When you reach the part of your language learning journey where just knowing vocabulary and a few key phrases is no longer enough, things can start to seem intimidating. It becomes time to delve into the dreaded world of grammar. Learning a language’s grammar is not always intuitive to a native speaker of another language. This doesn’t need to be a scary process though, as long as you break it down into manageable parts. In this post I’m going to walk you through an important part of German grammar: German pronouns!

(Photo by Patrick Perkins)

What Are Pronouns?

First things first, let’s crack into the basics of what a pronoun is and how it functions before worrying about how German pronouns are used.

Merriam-Webster defines pronouns as follows:

The pronouns you’re probably most familiar with in English are words like She, I, You, His, We, and Them. These are personal pronouns, or pronouns used to refer to or substitute the name of the individual speaking or those they are speaking about. These are the kinds of pronouns we will be examining in German in this post. However, there are other types which include words such as the “self” words like Myself, the indefinite pronouns such as Everybody, and more. If you are interested in exploring all types of German pronouns, not just personal pronouns, check out this grammar guide.

Personal pronouns work the same way in German as they do in English. They replace the name, noun, or noun phrase of its referent in a sentence. For example:

  • “Mike is going to the store” becomes “He is going to the store”
  • “The man is going to the store” also becomes “He is going to the store”
  • “The guy I saw yesterday is going to the store” becomes “He is going to the store” as well.

Of course, you never have to replace a noun with a pronoun, but doing so makes the sentence more efficient and natural-sounding (as opposed to being forced to say the noun all the time i.e: “Mike went to the store. Mike bought some juice. Mike drove home.” You can say “Mike went to the store. He bought some juice. He drove home.”). Once you’ve established it’s Mike you’re talking about, you can use pronouns to refer to him in following sentences. German pronouns work the same way!

German Pronouns

While English and German pronouns function in the same way, there are a few major differences. One of which being that German has more personal pronouns than English. This is because German has unfamiliar cases and formal versions of pronouns. No need to be overwhelmed, though, I’m going to do my best to break it down into digestible chunks.

Cases and Pronouns

Since the variety of cases are likely the most challenging part about learning personal pronouns in German let’s do a refresher on the three relevant cases and how they operate in respect to pronouns!

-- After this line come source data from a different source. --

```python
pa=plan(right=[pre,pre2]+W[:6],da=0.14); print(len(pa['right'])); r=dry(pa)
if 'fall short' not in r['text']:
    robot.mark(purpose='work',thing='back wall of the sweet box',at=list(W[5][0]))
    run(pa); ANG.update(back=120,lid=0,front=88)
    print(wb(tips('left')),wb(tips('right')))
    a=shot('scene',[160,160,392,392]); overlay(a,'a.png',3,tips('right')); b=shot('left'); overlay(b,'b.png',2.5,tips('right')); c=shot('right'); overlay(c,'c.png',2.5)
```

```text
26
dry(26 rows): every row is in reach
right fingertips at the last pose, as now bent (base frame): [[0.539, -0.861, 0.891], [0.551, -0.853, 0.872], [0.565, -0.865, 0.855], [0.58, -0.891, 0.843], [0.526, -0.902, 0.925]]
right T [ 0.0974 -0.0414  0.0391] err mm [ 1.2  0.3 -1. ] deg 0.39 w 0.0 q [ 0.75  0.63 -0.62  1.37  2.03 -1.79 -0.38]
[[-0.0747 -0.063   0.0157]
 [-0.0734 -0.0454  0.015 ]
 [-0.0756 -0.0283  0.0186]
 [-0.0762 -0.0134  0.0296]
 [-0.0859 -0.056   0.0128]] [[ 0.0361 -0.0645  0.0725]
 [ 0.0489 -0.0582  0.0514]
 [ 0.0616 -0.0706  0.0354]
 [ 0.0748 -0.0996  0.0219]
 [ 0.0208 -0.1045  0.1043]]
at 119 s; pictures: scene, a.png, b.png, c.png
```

Nominative (written as Nominativ in German)

In basic terms, when a pronoun is in the nominative, it is the subject that is performing an action. In the sentence “Mike is going to the store”, Mike is nominative. Therefore, when we replace Mike with the pronoun He in this sentence “He is going to the store”, He is also nominative.

Accusative (or Akkusativ in German)

When a pronoun is in the accusative, it is the direct object of a transitive verb. In the sentence “Mike is going to the store”, the store is accusative and going is the verb that it’s the direct object of. When the store is substituted for the pronoun it in the sentence “Mike is going to it”, it is accusative as well.

Dative (Dativ in German)

When a pronoun is in the dative case it is the recipient of an action, or the “whom” that an action is done for. In other words, it is the indirect object. In the sentence “The cashier handed Mike the groceries”, Mike is dative, so when we replace Mike with him like so: “The cashier handed him the groceries”, him is once again dative. There are also dative prepositions that make any noun that follows dative, these apply to pronouns as well!

If you are familiar with the additional German cases, you may be wondering where the genetive case is in this list. It is missing because the genetive case is only applied to dependent possessive pronouns, not personal pronouns.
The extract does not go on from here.